Consolidate your debt! Enhance your manhood! Get a college degree without taking any classes!

Billions of spam messages pitching offers like these flood inboxes daily and account for more than 85 percent of the world's e-mail traffic. Many people have accepted spam as a part of Internet life and learned to ignore it, yet it continues to pour in.

Do people actually buy this stuff?

"If it didn't work, they (spammers) wouldn't be doing it," said Don Drake, a technology consultant from Arlington Heights and the creator of MailLaunder, a system designed to help small and medium-size businesses stop spam before it's delivered.

"It's cheap to send millions of e-mail messages," Drake said, adding that the practice has proven so profitable that "spam gangs" devoted to sending bulk e-mail have cropped up.

The conversion rate for spam advertisements is estimated at about 0.00036 percent. That means that for every million e-mails a spammer sends, about three result in a sale. Depending on the cost of the product being sold and the commission given to the spammer, this could translate to thousands of dollars of revenue at little or no cost.

State anti-spam laws were pre-empted by the federal CAN-SPAM Act, signed into law in 2003. But state laws -- including Illinois' -- are limited to criminalizing common deceptive tactics used in sending spam, such as forging the identity of the sender or hiding the origin of the message.

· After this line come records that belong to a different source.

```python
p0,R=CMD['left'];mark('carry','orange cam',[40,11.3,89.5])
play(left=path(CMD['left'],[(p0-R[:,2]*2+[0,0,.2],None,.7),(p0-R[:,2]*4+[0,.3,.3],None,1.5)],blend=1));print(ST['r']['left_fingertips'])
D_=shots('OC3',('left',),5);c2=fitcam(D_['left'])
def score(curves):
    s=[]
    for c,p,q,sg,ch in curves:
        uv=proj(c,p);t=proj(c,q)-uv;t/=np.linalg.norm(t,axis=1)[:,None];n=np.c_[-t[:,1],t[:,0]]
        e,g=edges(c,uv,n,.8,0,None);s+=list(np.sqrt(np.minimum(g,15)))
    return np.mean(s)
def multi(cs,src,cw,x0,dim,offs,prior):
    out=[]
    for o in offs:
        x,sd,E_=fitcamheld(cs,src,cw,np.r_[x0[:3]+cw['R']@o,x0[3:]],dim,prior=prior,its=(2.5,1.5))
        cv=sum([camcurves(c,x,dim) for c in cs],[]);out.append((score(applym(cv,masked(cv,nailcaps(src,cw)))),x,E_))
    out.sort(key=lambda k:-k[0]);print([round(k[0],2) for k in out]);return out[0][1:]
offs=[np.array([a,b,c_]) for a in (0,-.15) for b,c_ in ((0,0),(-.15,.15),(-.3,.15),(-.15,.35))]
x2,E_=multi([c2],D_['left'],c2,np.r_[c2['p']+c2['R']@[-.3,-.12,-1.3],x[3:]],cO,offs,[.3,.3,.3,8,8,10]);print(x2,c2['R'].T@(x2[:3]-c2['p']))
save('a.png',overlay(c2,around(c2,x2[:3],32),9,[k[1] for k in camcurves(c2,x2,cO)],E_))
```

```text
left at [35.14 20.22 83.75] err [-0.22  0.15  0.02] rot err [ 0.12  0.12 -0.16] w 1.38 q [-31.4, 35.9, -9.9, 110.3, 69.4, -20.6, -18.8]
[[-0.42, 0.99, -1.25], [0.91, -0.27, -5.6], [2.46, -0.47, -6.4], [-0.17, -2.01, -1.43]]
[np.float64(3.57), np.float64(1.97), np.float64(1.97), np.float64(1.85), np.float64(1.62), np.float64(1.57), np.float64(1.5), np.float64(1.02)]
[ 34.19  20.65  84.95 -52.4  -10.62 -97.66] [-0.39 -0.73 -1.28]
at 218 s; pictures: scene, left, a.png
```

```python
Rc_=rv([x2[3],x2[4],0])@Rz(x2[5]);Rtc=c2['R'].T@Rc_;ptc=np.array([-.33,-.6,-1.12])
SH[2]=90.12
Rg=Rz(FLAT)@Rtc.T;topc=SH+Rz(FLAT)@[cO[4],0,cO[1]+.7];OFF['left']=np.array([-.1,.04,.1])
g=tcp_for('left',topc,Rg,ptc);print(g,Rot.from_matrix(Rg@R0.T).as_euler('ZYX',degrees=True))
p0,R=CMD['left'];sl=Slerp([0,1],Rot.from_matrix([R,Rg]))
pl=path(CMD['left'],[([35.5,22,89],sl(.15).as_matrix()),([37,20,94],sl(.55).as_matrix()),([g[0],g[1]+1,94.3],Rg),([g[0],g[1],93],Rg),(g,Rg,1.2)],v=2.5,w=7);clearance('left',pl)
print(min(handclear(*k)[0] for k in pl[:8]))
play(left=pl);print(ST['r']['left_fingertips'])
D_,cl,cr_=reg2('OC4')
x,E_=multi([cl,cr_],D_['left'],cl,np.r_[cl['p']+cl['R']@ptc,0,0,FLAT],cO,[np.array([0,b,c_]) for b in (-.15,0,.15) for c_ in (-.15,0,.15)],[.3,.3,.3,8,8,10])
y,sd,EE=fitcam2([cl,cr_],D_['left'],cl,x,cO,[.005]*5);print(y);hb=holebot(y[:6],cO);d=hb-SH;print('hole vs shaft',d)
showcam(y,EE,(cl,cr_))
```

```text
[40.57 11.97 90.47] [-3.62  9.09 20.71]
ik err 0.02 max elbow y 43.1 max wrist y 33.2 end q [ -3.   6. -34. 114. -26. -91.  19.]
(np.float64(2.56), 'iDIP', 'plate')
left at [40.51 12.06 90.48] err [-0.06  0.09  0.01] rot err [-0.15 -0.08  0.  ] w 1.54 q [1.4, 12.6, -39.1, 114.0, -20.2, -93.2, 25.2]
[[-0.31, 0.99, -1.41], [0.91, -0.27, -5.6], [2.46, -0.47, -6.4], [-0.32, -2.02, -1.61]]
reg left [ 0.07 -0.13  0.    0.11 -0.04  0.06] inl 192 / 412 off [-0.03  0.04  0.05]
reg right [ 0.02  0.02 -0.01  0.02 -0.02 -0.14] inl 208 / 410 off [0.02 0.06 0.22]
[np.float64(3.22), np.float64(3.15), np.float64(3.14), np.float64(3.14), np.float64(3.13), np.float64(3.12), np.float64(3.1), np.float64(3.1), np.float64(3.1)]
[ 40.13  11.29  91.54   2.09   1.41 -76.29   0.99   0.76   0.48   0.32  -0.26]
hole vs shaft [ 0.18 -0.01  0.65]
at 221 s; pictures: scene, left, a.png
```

David Sorkin, a professor of information technology law at The John Marshall Law School, said CAN-SPAM has been mostly ineffective at canning spam.

"I don't think that it has had a huge impact up or down on the amount of spam," Sorkin said. "I think we probably get at least as much spam now as we did before CAN-SPAM took effect."

Sorkin said that most spam is discarded before it reaches a user's mailbox. The real problem with unsolicited e-mail, he said, is the cost to server operators in resources and users' in time.